Chalke was born in Salisbury, Wiltshire. He has two undergraduate degrees – one in Drama, English and Philosophy, the other in Mathematics – and a postgraduate degree in English Literature.[1] He has taught in adult, further and higher education, but since the late 1990s he has increasingly concentrated on writing and publishing.[2] For many years he worked for the Open University. In an article in the 2010 edition of Wisden Cricketers' Almanack he is identified as "an author, publisher and captain of the Winsley Third XI".[3] He retired from playing cricket in 2013 at the age of 65.[4]

Chalke's cricket-writing career began after he received some coaching from the former Somerset player Ken Biddulph in the early 1990s. He wrote down some of Biddulph's reminiscences, then interviewed other players from the 1950s and collected their cricket memories into his first book, Runs in the Memory. None of the publishers he approached thought the book was commercially viable, so he formed his own publishing firm, Fairfield Books, and published it himself.[5] Its first review was in The Guardian where Frank Keating named it as his Sports Book of the Year.[6]

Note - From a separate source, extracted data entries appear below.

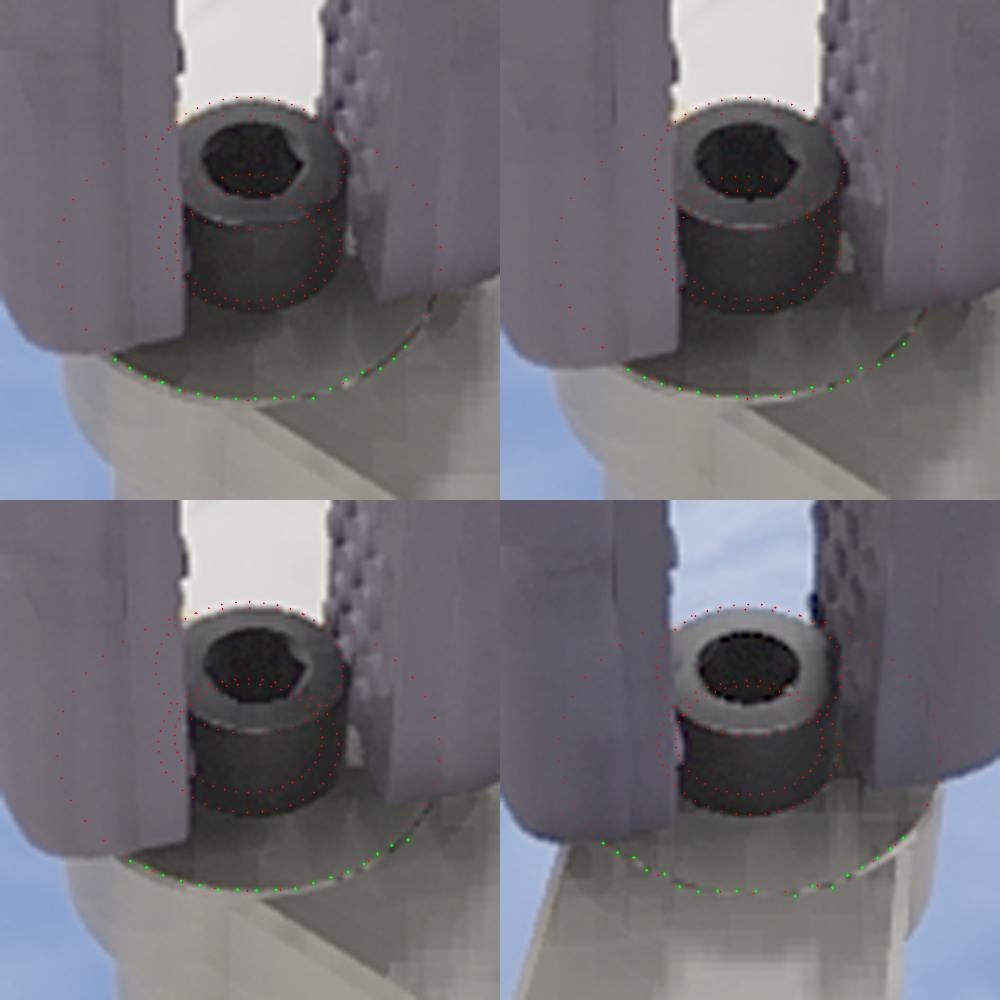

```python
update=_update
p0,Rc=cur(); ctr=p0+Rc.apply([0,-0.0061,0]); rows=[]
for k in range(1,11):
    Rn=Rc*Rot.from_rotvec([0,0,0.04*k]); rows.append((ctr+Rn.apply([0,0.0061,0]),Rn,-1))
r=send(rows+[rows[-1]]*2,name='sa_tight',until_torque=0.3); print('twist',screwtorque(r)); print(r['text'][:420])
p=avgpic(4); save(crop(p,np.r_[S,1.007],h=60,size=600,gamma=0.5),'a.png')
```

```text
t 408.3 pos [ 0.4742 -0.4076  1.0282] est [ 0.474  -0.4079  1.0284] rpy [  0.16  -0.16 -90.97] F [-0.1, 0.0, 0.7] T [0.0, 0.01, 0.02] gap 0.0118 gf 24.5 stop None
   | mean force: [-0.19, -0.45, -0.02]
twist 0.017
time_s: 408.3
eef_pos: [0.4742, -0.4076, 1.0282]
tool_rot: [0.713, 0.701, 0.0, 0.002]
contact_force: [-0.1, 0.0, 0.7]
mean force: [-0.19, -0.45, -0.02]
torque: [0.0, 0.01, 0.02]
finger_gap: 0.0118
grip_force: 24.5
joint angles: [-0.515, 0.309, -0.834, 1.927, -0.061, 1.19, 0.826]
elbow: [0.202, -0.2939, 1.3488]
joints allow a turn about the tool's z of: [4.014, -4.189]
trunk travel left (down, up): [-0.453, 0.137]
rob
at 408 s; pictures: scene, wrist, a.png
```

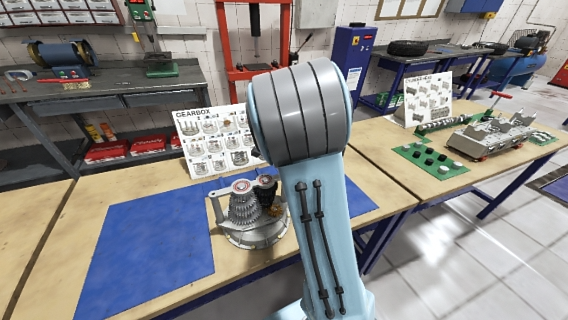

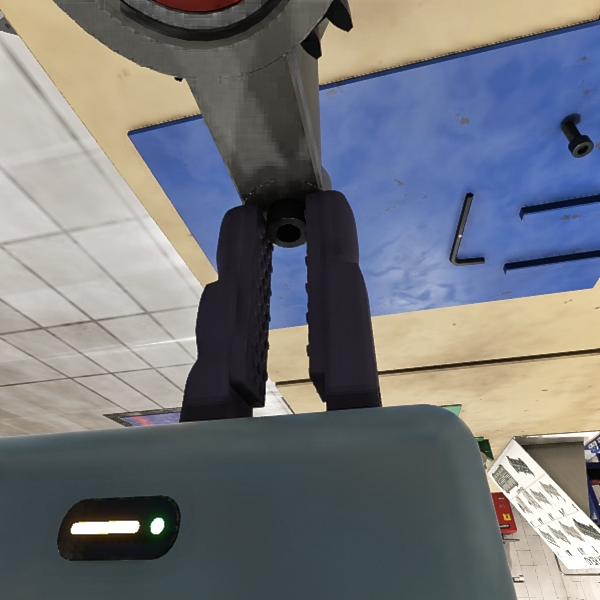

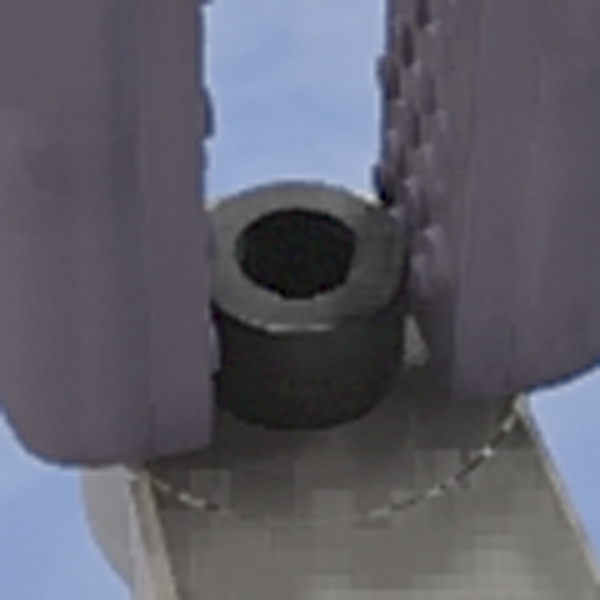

Through Fairfield Books, Chalke has written and published several biographical and historical cricket books. His collaboration with Geoffrey Howard, At the Heart of English Cricket, won the 2002 Cricket Society Book of the Year Award, and he has twice won the Wisden Book of the Year award: in 2004 with No Coward Soul (his biography of Bob Appleyard, co-written with Derek Hodgson) and in 2008 with Tom Cartwright – The Flame Still Burns. In 2009 he won the National Sporting Club's Cricket Book of the Year with The Way It Was – Glimpses of English Cricket's Past, a collection of more than 100 articles written for The Wisden Cricketer, Wisden Cricket Monthly and The Times. The Way It Was won the 'Best Cricket Book' category of the 2009 British Sports Book Awards.[7] Summer's Crown, his history of the county championship, was the Cricket Writers Club's Book of the Year in 2015. [8] In the 2010 edition of Wisden, he contributed a 10-page article on English cricket and the Second World War.[9]

Chalke retired from Fairfield Books at the end of 2019, having run it for more than 20 years. During that time Fairfield produced 42 books, of which Chalke wrote 19.[10] Other authors include David Foot, John Barclay, Fred Rumsey, Peter Walker, Mark Wagh, Anthony Gibson and Simon Lister.[11] In all, eight of the books he published as Fairfield Books won awards.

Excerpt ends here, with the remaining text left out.